The UndieBomber’s 15 Minutes of Fame

Here’s the entirety of the speech Umar Farouk Abdulmutallab gave after he plead guilty to the Christmas Day bombing.

10:32 a.m.

Abdulmutallab read from a statement saying he was guilty under U.S. law, but not under Islamic law, for the crimes charged. He said he tried to carry out the bombing in retaliation for the murder of innocent civilians in Iraq, Israel, Afghanistan, Somalia and elsewhere by the United States.

10:34 a.m.

He warned the U.S. that, if it continued to murder innocent Muslims, a calamity would befall the U.S.

If you laugh at us now, we will laugh at you later,” he said.

10:35 a.m.

He said committing jihad against the United States is one of “the most virtuous acts” a Muslim can perform.

The speech started no earlier than 10:23, it ended no later than 10:38. Quite literally, just 15 minutes or less for him to give the speech that is the primary reason people do not want terrorists tried in civilian courts.

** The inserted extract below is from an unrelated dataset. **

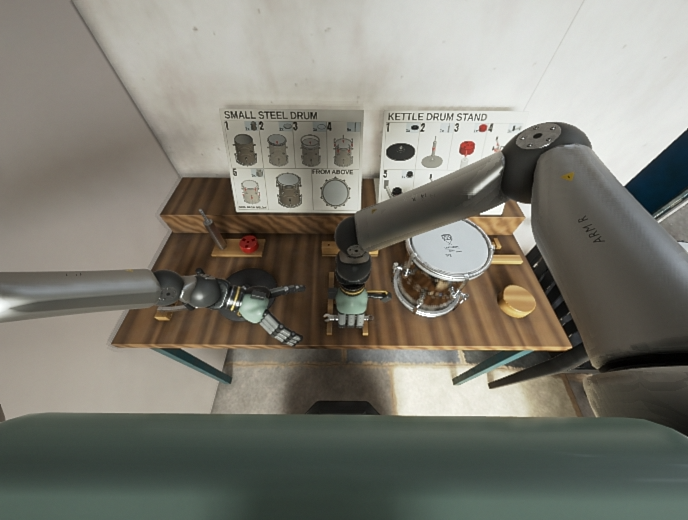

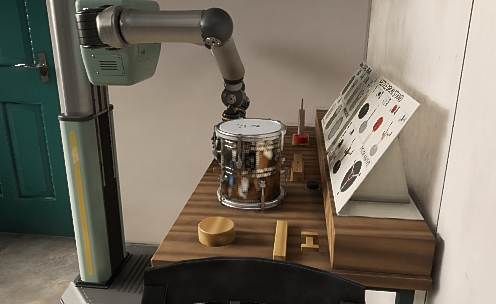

The reason why we can’t have nice things like civilian law anymore (aside from all the torture-produced evidence we’re trying to hide) is because we might find out:

  • A Muslim man believes in Sharia law, not American law
  • A Muslim man correctly believes we have killed innocent civilians in Iraq, Israel, Afghanistan, Somalia, and other countries
  • Someone thinks the US might one day pay for its attacks on innocent Muslims
  • A radicalized Muslim man believes Allah will reward Jihad

That’s it. That’s what has people like Peter King and Buck McKeon and Lindsey Graham so scared that we have to rewrite our Constitution to give military law precedence over civilian law. They want to trade the legitimacy of today’s proceeding for largely secret proceedings where American citizens will be shielded from a failed terrorist’s 15 minutes of fame.

While we’re talking about how pathetic these fearful men are, I believe it’s safe to let you in on a little detail. The entire time Abdulmutallab has been in custody, he has been in a low security prison just 20 miles away from Ann Arbor, not some Gulag far away from our shore. And as it turned out, that, too, turned out to be okay.

image_print
16 replies
  1. orionATL says:

    as an aside, one of the two men incinerated along with al-awlaki was described as a “master bombmaker” whom our govt was delighted to find had made the mistake of traveling with al-awlaki. his death was described as a lucky add-on to al-a’s.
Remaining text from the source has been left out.